Image claiming U.S. struck painted fighter jets at an Iranian base was AI-made
A photo circulating on social media claims that Iran painted images of fighter jets on an airbase to deceive the United States and Israel, and that the U.S. mistakenly launched an airstrike on the fake aircraft. A Dismislab fact-check finds the claim to be false. The image was generated using Google’s artificial intelligence tools.
On March 6, 2026, a Facebook page named Suman Kais posted the image. The caption claimed that the United States carried out a “precise strike” on what it believed were Iranian fighter jets, and that CENTCOM later released footage of the attack from its verified account. The post further claimed that Iran had announced the jets were not real aircraft but part of a deception strategy designed to mislead U.S. and Israeli forces. According to the caption, Iran said it had employed the same tactic at more than a hundred airbases, while storing its actual fighter jets in underground facilities.
The image shows what appears to be a top‑down satellite view of an airbase, with three fighter‑jet‑like shapes painted on the ground. The middle shape appears to be destroyed inside a large crater.

By the time this report was written, the post had received more than 224,000 reactions, shared over 12,000 times, and attracted more than 6,500 comments.
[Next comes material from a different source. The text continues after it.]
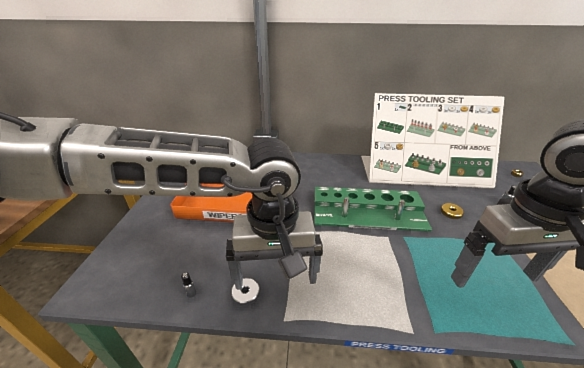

Several other Facebook pages and profiles (1, 2) also shared the same image with similar claims, and the image was found circulating on X (1, 2) as well.
To verify the claim, Dismislab analyzed the image using Google Gemini’s AI‑detection tool, SynthID. The analysis revealed that the viral image is not a real photograph or satellite image but was generated by artificial intelligence. SynthID detected a watermark embedded in the image, indicating that it had been created with a Google AI model. The tool also marked the confidence level of its finding as “high.”

To further illustrate its assessment, SynthID generated a heat map that visually highlighted the AI‑generated sections of the image. The map displayed a blue overlay across the entire image, confirming that it was produced by artificial intelligence.